People exposed to Mining waste, says PNG Minister Mori

 A PNG GOVERNMENT minister has admitted that toxic waste from a gold mine in East New Britain has not been disposed of safely. Environment, Conservation and Climate Change Minister Wera Mori made the frank admission about the Sinivit gold mine. “We have in Sinivit a very sad case and I must admit that as a Government minister,” he said. 

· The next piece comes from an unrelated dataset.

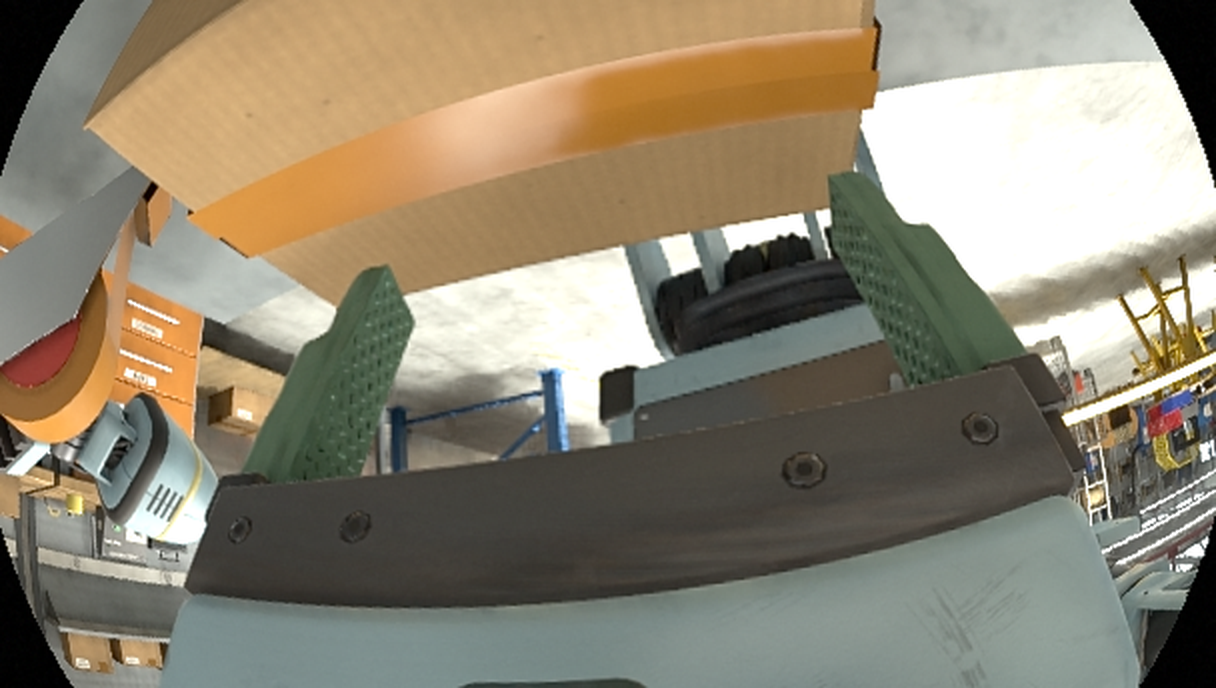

“We have a very dangerous situation where there is exposure to cyanide and if we don’t get our act together and if the Government does not make the money available for us to decontaminate the site and get rid of the waste, then we will subject our people to potential dangers.” Mori said plans were underway to export the material overseas for safe storage. “We may be considering exporting to other countries such as Australia,” he said. He said the decontamination and cleanup of the cyanide waste in the river system at the mine would cost between K6 million to K8 million. “The volumes of the creeks there are not enough to allow for natural dilution and, therefore, if such waste including those that are exposed make their way into the creeks, it may have catastrophic consequences,” he said. “We are not only looking at a cleanup but we have to decontaminate before we cleanup. “We have got to put in access roads but most importantly, the waste that can be captured will have to be removed from site and stored elsewhere that is much safer than having them stored in the ground.” Mori said unfortunately, the Government was not yet able to provide the funding but an assessment has already been done for the decontamination and clean up exercise.